「老人タイムス」私説

昭和の一ケタ世代も高齢になりました。この世代が現在の世相をどう見て、考えているかーそのひとり言。

”聖職”意識がなくなった教師

2014-04-13 06:09:46 | Weblog
埼玉県の50代の女性教師が自分の長男の高校入学式に出るため、担任している学校のクラスの入学式に出なかったという。女性教師はあらかじめ学校に対して”やむをえない事情”により出席できないと、届け出を出していたそうだが、果たして、自分の子供の入学式出席が”やむをえな事情”であるかどうか、古い世代の僕には疑問だ。

先日、孫の大学入学式に娘婿夫婦も、仕事を早引きして出席した。会場が狭く一杯で、遅く行った二人は会場の外でビデオを見ながら式に参加したという。大学の入学式にまで親が参加するという習慣は昔はなかった。60年前、僕が入学した当時は、戦後の焼け跡が残っていた頃で、親は食べるのに精いっぱいだったのか、そんな余裕がなかった。僕らも親が式に参加することに対して恥ずかしく抵抗もあった。

戦前、学校の先生は社会から聖職視され、卒業式には”仰げば尊しわが師の恩”と歌われた。
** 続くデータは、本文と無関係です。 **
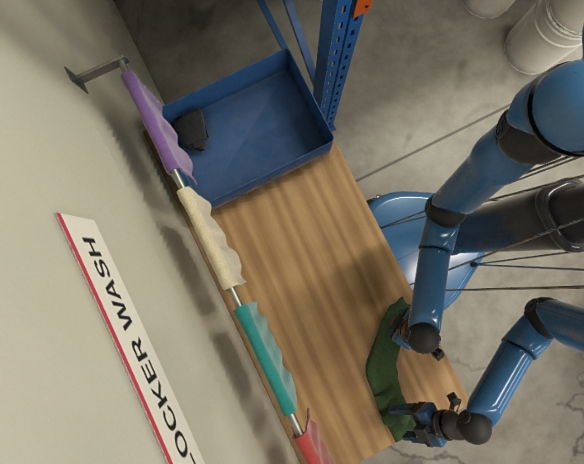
教室の中にも一段高く教壇があった。先生は日常的にも服装にも気を付け、背広にネクタイを着用していた(戦争中は国民服であったが)。ところが、戦後、父親参観などで学校へでかけると、先生の中には体操の時間でもないのに、ジャージ姿なのに驚かされた。どうも、これは戦後の”民主主義”の影響ではないだろうか。戦後、大学で米国人教師が机に腰かけて教える姿をみて、びっくりしたのを今でも覚えている。

母親であり、自分の子供の入学式に出たい気持ちは好く理解できる。しかし、自分が教師である自覚がなかったのだろうか。まして聖職意識などなかったに違いない。古いといわれるかもしれないが、やはり先生は学校内では、きちんとした服装で、子供たちから尊敬される人であって欲しいものだ。